Deadly wildfires raging across Oregon kept half a million people under evacuation alert on Saturday even as weary firefighters took advantage of improved weather to go on the offensive against the blazes.

This report produced by Jonah Green.

DRIVER: "Oh my God..." Deadly wildfires raging across Oregon kept half a million people under evacuation alert on Saturday even as weary firefighters took advantage of improved weather to go on the offensive against the blazes.

The fires have destroyed thousands of homes in days, making Oregon the latest epicenter in a larger summer outbreak of fires sweeping the western United States, collectively scorching a landscape the size of New Jersey and killing at least 25 people.

Oregon officials said disaster teams searching the scorched ruins of a half-dozen small towns laid to waste were bracing to encounter possible "mass fatality incidents." NEWSOM: "This is a climate damn emergency.

This is real." Standing amid charred ruins Friday, California Governor Gavin Newsom said this year's devastating wildfires should end the debate on climate change.

"This is real and it's happening.

This is the perfect storm." Scientists say global warming has also contributed to extremes in wet and dry seasons, causing vegetation to flourish then dry out, leaving more abundant fuel for wildfires.

In southern Oregon, an apocalyptic scene of charred houses and melted cars stretched for miles along Highway 99 south of Medford through the neighboring towns of Phoenix and Talent.

Molalla, a community about 25 miles south of downtown Portland, was an ash-covered ghost town.

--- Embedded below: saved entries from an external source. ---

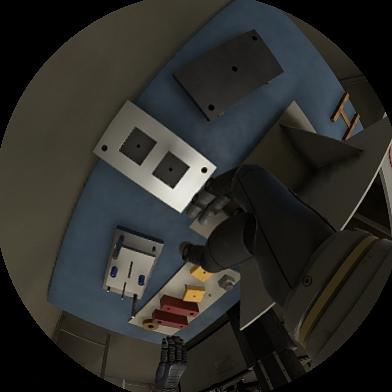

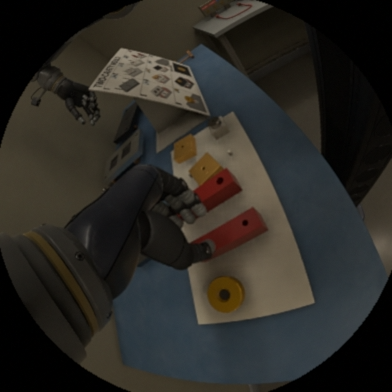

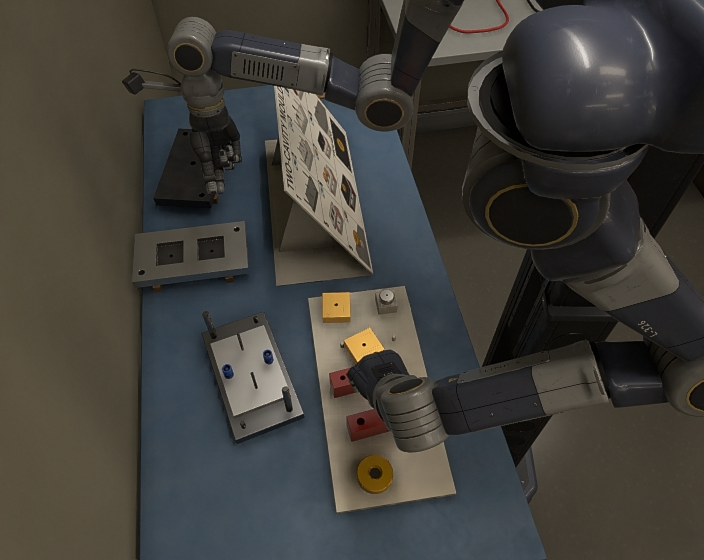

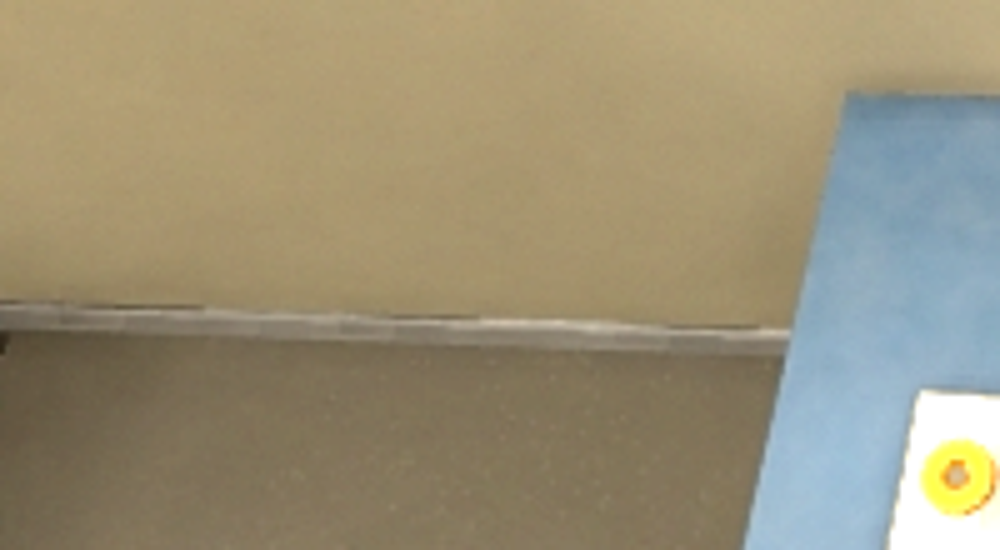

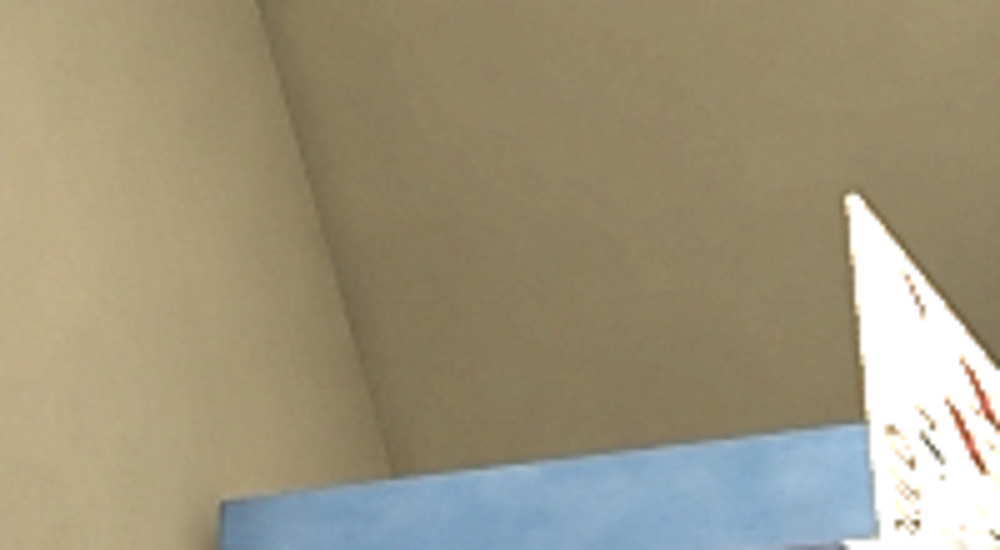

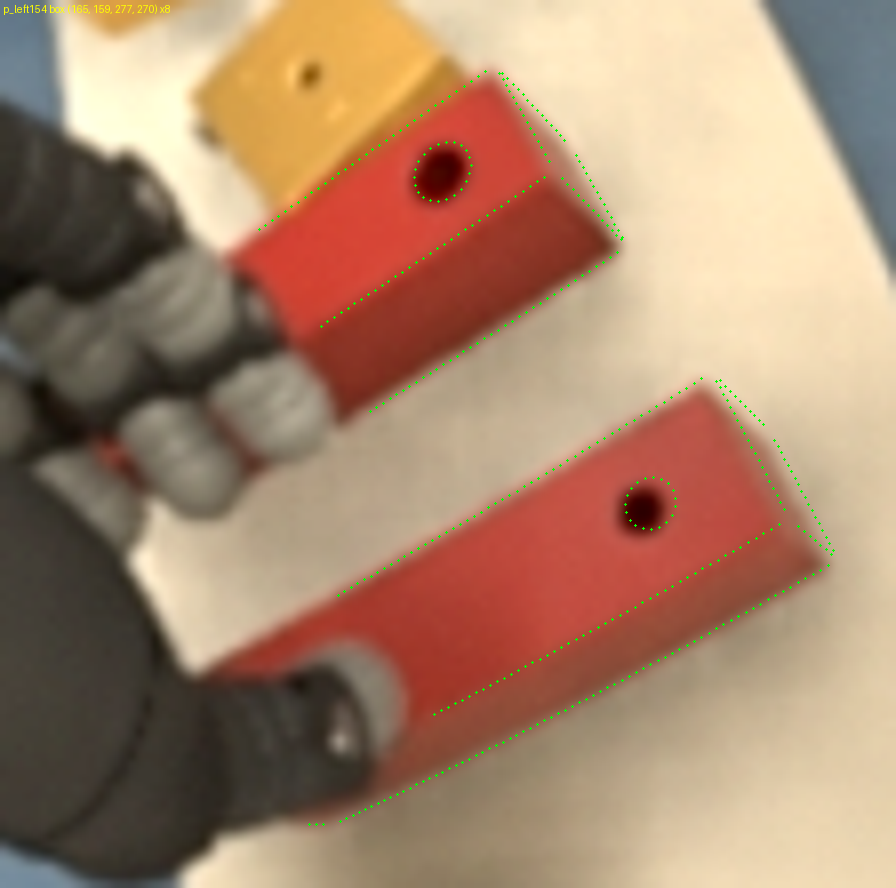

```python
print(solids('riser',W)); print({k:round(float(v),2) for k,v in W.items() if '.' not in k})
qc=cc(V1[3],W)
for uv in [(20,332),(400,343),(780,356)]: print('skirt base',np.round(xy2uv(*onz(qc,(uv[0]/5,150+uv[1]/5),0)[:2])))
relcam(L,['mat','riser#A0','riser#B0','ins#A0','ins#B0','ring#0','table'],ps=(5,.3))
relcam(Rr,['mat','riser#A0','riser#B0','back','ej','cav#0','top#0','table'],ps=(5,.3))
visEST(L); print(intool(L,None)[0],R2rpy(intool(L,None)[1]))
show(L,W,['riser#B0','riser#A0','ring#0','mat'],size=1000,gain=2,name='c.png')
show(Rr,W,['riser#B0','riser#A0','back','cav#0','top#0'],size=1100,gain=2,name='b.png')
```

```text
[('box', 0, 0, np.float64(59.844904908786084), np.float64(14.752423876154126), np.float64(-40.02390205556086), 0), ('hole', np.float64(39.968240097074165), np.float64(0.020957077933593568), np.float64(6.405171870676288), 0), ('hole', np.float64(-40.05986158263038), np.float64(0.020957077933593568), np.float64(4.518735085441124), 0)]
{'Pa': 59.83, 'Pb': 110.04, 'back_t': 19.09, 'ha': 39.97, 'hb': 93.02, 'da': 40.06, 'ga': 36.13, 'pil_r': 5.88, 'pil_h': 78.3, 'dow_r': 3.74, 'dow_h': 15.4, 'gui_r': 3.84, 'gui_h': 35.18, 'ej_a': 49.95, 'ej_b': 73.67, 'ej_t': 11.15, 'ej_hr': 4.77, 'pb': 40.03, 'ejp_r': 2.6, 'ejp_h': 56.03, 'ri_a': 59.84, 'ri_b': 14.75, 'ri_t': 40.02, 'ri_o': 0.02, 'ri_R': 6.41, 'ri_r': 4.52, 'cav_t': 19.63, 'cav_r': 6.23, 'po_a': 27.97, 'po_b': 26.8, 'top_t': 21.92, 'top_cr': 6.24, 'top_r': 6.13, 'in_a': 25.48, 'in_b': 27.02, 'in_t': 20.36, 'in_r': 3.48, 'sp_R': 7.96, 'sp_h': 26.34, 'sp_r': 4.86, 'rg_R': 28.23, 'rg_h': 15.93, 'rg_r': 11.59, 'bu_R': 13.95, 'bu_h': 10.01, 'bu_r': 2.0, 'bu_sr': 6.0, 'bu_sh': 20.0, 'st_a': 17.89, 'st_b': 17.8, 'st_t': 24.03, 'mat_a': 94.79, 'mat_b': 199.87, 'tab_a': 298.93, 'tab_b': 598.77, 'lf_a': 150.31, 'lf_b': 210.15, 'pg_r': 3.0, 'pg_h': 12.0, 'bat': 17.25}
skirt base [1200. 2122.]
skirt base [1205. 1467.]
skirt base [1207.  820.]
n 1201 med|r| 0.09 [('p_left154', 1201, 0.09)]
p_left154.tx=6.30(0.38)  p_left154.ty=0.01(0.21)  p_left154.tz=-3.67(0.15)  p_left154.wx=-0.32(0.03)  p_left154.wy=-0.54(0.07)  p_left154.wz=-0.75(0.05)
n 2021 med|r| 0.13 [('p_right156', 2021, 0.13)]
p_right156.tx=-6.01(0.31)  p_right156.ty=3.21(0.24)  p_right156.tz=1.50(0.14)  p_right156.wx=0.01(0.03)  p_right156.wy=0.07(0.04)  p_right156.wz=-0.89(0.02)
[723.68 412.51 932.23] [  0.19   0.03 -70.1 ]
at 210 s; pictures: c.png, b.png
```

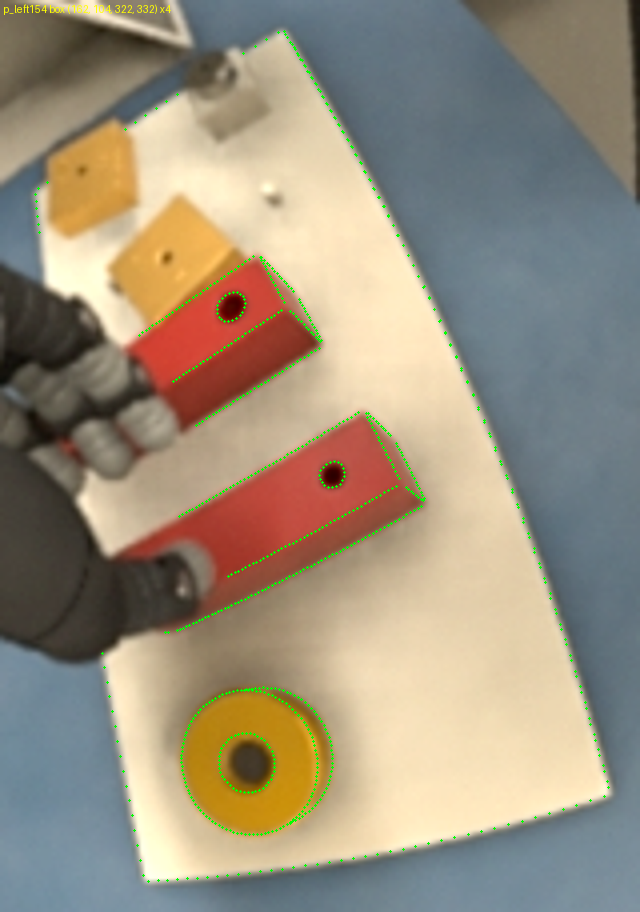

The Pacific Northwest as a whole has borne the brunt of an incendiary onslaught that began around Labor Day, darkening the sky with smoke and ash that has beset northern California, Oregon and Washington with some of the world's worst air-quality levels.

After days of hot, windy weather, a glimmer of hope arrived in the form of calmer winds blowing in from the ocean, bringing cooler, moister conditions that helped firefighters make headway against blazes that had burned largely unchecked earlier in the week.